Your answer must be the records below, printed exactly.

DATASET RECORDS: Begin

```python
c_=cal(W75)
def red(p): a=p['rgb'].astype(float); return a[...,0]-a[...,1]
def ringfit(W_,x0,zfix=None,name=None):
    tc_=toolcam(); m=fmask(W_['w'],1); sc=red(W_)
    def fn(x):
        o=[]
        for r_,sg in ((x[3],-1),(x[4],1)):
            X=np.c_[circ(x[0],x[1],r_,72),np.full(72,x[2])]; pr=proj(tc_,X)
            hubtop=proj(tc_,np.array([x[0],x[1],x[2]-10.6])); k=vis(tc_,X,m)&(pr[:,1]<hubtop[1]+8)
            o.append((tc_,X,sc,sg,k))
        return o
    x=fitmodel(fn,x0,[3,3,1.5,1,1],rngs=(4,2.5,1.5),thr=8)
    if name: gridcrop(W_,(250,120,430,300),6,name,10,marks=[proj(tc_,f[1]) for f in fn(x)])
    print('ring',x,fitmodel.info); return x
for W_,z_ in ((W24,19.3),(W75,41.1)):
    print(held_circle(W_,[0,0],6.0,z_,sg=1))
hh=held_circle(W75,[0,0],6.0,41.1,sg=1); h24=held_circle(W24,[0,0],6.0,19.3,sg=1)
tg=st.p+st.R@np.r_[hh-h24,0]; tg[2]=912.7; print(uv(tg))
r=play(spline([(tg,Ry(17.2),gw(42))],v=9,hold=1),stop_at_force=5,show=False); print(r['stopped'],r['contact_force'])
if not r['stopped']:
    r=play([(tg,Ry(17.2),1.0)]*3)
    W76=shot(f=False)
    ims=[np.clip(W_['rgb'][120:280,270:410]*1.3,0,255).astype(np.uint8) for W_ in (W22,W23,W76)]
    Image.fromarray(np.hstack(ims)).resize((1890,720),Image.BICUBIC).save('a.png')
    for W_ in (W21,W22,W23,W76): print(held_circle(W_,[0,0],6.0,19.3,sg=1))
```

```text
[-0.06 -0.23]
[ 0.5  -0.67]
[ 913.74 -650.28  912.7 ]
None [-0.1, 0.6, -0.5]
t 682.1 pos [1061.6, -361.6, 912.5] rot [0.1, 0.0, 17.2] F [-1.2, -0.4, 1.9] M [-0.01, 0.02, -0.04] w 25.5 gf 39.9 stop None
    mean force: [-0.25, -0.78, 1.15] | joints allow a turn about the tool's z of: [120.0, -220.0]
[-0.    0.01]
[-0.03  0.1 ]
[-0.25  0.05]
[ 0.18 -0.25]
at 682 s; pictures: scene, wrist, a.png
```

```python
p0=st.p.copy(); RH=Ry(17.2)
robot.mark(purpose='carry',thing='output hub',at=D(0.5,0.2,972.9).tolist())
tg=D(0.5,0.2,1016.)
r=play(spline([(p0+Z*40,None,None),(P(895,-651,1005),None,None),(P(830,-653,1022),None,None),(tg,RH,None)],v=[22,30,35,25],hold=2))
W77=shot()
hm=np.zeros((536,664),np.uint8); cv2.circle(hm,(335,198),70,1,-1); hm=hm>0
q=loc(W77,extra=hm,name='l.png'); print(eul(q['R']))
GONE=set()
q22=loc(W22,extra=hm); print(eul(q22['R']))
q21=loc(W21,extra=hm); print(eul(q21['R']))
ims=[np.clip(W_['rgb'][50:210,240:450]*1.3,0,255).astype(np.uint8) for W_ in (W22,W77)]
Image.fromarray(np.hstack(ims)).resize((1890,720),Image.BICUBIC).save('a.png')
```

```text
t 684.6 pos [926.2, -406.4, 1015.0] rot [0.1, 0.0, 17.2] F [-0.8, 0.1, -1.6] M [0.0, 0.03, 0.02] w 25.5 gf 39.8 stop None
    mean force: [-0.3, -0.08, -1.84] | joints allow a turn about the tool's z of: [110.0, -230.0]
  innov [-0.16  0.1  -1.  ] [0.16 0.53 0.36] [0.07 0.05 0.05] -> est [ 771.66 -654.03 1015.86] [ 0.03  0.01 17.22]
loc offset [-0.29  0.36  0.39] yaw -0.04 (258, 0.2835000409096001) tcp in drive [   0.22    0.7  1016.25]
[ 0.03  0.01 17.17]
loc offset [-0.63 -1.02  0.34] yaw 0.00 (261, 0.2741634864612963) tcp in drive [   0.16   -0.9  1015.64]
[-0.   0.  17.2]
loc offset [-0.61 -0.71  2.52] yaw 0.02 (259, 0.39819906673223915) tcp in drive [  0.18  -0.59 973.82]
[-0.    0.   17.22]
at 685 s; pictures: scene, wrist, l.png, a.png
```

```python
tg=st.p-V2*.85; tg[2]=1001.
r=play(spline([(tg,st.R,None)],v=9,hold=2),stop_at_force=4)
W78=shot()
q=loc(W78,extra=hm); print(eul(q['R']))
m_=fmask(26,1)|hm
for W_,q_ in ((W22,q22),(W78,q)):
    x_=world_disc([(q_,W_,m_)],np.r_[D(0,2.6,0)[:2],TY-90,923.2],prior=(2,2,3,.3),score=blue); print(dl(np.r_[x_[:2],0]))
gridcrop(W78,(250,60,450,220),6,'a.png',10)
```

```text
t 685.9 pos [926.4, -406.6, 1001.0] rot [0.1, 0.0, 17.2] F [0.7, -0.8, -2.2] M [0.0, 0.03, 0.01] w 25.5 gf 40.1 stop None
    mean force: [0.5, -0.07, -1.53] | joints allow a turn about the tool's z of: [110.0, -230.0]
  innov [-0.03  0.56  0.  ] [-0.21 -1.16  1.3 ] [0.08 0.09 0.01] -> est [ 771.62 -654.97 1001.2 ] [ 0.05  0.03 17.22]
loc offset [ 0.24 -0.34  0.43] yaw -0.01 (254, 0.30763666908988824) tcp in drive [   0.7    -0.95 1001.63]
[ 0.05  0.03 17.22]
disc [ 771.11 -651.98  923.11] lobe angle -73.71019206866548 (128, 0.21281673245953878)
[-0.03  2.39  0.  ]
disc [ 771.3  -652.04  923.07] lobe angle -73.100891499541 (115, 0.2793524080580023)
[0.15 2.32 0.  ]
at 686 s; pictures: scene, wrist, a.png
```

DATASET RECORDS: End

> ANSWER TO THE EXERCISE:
```python
c_=cal(W75)
def red(p): a=p['rgb'].astype(float); return a[...,0]-a[...,1]
def ringfit(W_,x0,zfix=None,name=None):
    tc_=toolcam(); m=fmask(W_['w'],1); sc=red(W_)
    def fn(x):
        o=[]
        for r_,sg in ((x[3],-1),(x[4],1)):
            X=np.c_[circ(x[0],x[1],r_,72),np.full(72,x[2])]; pr=proj(tc_,X)
            hubtop=proj(tc_,np.array([x[0],x[1],x[2]-10.6])); k=vis(tc_,X,m)&(pr[:,1]<hubtop[1]+8)
            o.append((tc_,X,sc,sg,k))
        return o
    x=fitmodel(fn,x0,[3,3,1.5,1,1],rngs=(4,2.5,1.5),thr=8)
    if name: gridcrop(W_,(250,120,430,300),6,name,10,marks=[proj(tc_,f[1]) for f in fn(x)])
    print('ring',x,fitmodel.info); return x
for W_,z_ in ((W24,19.3),(W75,41.1)):
    print(held_circle(W_,[0,0],6.0,z_,sg=1))
hh=held_circle(W75,[0,0],6.0,41.1,sg=1); h24=held_circle(W24,[0,0],6.0,19.3,sg=1)
tg=st.p+st.R@np.r_[hh-h24,0]; tg[2]=912.7; print(uv(tg))
r=play(spline([(tg,Ry(17.2),gw(42))],v=9,hold=1),stop_at_force=5,show=False); print(r['stopped'],r['contact_force'])
if not r['stopped']:
    r=play([(tg,Ry(17.2),1.0)]*3)
    W76=shot(f=False)
    ims=[np.clip(W_['rgb'][120:280,270:410]*1.3,0,255).astype(np.uint8) for W_ in (W22,W23,W76)]
    Image.fromarray(np.hstack(ims)).resize((1890,720),Image.BICUBIC).save('a.png')
    for W_ in (W21,W22,W23,W76): print(held_circle(W_,[0,0],6.0,19.3,sg=1))
```

```text
[-0.06 -0.23]
[ 0.5  -0.67]
[ 913.74 -650.28  912.7 ]
None [-0.1, 0.6, -0.5]
t 682.1 pos [1061.6, -361.6, 912.5] rot [0.1, 0.0, 17.2] F [-1.2, -0.4, 1.9] M [-0.01, 0.02, -0.04] w 25.5 gf 39.9 stop None
    mean force: [-0.25, -0.78, 1.15] | joints allow a turn about the tool's z of: [120.0, -220.0]
[-0.    0.01]
[-0.03  0.1 ]
[-0.25  0.05]
[ 0.18 -0.25]
at 682 s; pictures: scene, wrist, a.png
```

```python
p0=st.p.copy(); RH=Ry(17.2)
robot.mark(purpose='carry',thing='output hub',at=D(0.5,0.2,972.9).tolist())
tg=D(0.5,0.2,1016.)
r=play(spline([(p0+Z*40,None,None),(P(895,-651,1005),None,None),(P(830,-653,1022),None,None),(tg,RH,None)],v=[22,30,35,25],hold=2))
W77=shot()
hm=np.zeros((536,664),np.uint8); cv2.circle(hm,(335,198),70,1,-1); hm=hm>0
q=loc(W77,extra=hm,name='l.png'); print(eul(q['R']))
GONE=set()
q22=loc(W22,extra=hm); print(eul(q22['R']))
q21=loc(W21,extra=hm); print(eul(q21['R']))
ims=[np.clip(W_['rgb'][50:210,240:450]*1.3,0,255).astype(np.uint8) for W_ in (W22,W77)]
Image.fromarray(np.hstack(ims)).resize((1890,720),Image.BICUBIC).save('a.png')
```

```text
t 684.6 pos [926.2, -406.4, 1015.0] rot [0.1, 0.0, 17.2] F [-0.8, 0.1, -1.6] M [0.0, 0.03, 0.02] w 25.5 gf 39.8 stop None
    mean force: [-0.3, -0.08, -1.84] | joints allow a turn about the tool's z of: [110.0, -230.0]
  innov [-0.16  0.1  -1.  ] [0.16 0.53 0.36] [0.07 0.05 0.05] -> est [ 771.66 -654.03 1015.86] [ 0.03  0.01 17.22]
loc offset [-0.29  0.36  0.39] yaw -0.04 (258, 0.2835000409096001) tcp in drive [   0.22    0.7  1016.25]
[ 0.03  0.01 17.17]
loc offset [-0.63 -1.02  0.34] yaw 0.00 (261, 0.2741634864612963) tcp in drive [   0.16   -0.9  1015.64]
[-0.   0.  17.2]
loc offset [-0.61 -0.71  2.52] yaw 0.02 (259, 0.39819906673223915) tcp in drive [  0.18  -0.59 973.82]
[-0.    0.   17.22]
at 685 s; pictures: scene, wrist, l.png, a.png
```

```python
tg=st.p-V2*.85; tg[2]=1001.
r=play(spline([(tg,st.R,None)],v=9,hold=2),stop_at_force=4)
W78=shot()
q=loc(W78,extra=hm); print(eul(q['R']))
m_=fmask(26,1)|hm
for W_,q_ in ((W22,q22),(W78,q)):
    x_=world_disc([(q_,W_,m_)],np.r_[D(0,2.6,0)[:2],TY-90,923.2],prior=(2,2,3,.3),score=blue); print(dl(np.r_[x_[:2],0]))
gridcrop(W78,(250,60,450,220),6,'a.png',10)
```

```text
t 685.9 pos [926.4, -406.6, 1001.0] rot [0.1, 0.0, 17.2] F [0.7, -0.8, -2.2] M [0.0, 0.03, 0.01] w 25.5 gf 40.1 stop None
    mean force: [0.5, -0.07, -1.53] | joints allow a turn about the tool's z of: [110.0, -230.0]
  innov [-0.03  0.56  0.  ] [-0.21 -1.16  1.3 ] [0.08 0.09 0.01] -> est [ 771.62 -654.97 1001.2 ] [ 0.05  0.03 17.22]
loc offset [ 0.24 -0.34  0.43] yaw -0.01 (254, 0.30763666908988824) tcp in drive [   0.7    -0.95 1001.63]
[ 0.05  0.03 17.22]
disc [ 771.11 -651.98  923.11] lobe angle -73.71019206866548 (128, 0.21281673245953878)
[-0.03  2.39  0.  ]
disc [ 771.3  -652.04  923.07] lobe angle -73.100891499541 (115, 0.2793524080580023)
[0.15 2.32 0.  ]
at 686 s; pictures: scene, wrist, a.png
```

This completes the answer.